The South Florida condo market isn’t an entire bear though according to real estate expert Richard Swerdlow, CEO of Miami based Condo.com. “Although we are experiencing soft prices and distress in certain projects in the South Florida condo market there is still demand for condo units here” says Swerdlow. “South Florida is continuing to attract foreign and out of market buyers because it is an attractive place to live or own second homes…and right now there are great deals to be had.” There are also areas of South Florida that seem to be somewhat sheltered from the condo slowdown. Certain areas like Fisher Island and ocean front units on Miami Beach are retaining their value better than buildings in lower demand areas. Swerdlow added that “premium buildings in good areas of South Florida will always sell well…developers who overpaid for land and built units in bad locations will be hurt the most from the condo slowdown.”

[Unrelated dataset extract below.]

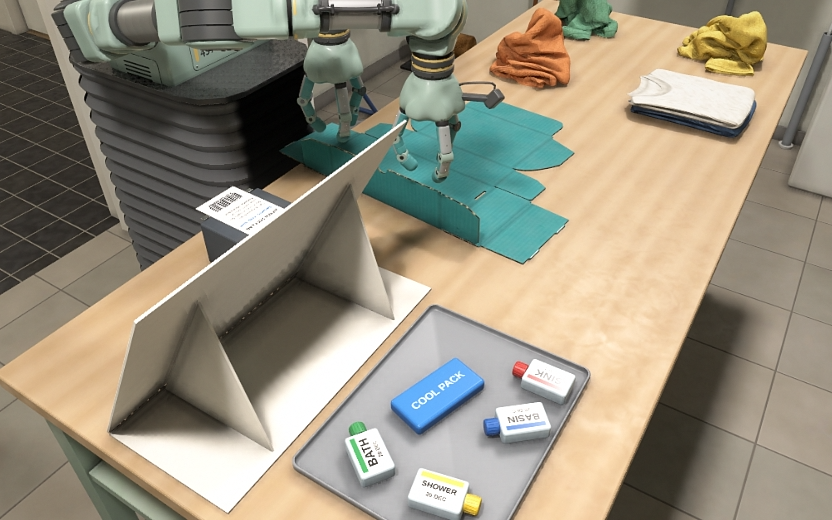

In the mean time owners who are looking to sell or were looking for a quick flip and can’t find a buyer may have to rent or lease their units until they can find a buyer. However, those who need to sell or rent their condos to avoid foreclosure are finding out how difficult it is to find buyers and renters right now. During the condo boom people were selling or renting their condos with little or no marketing effort whatsoever. A weekend ad in the local newspaper would deliver enough interest from buyers and renters to successfully land a good offer, but that is not the case anymore. The key to successfully marketing condos today is to reach foreign and out of market buyers who have a strong desire to own in South Florida. Swerdlow says that Condo.com does exactly that. “We have created a global syndication network which distributes condos listed on Condo.com to over 20 other top real estate sites around the world” Says Swerdlow. By listing your unit on Condo.com you receive exposure to over 15 million buyers around the world until your unit is sold for less than a 1 month classified ad.
For the time being the housing market is still very gloomy and it remains uncertain when to expect the return of sunny real estate conditions here in South Florida. Right now the experts are predicting that wont be happening anytime soon, as Jack McCabe stated, “It is going to be a while before we see the bottom of this condo market”, until then we will continue to see blood in the streets of South Florida.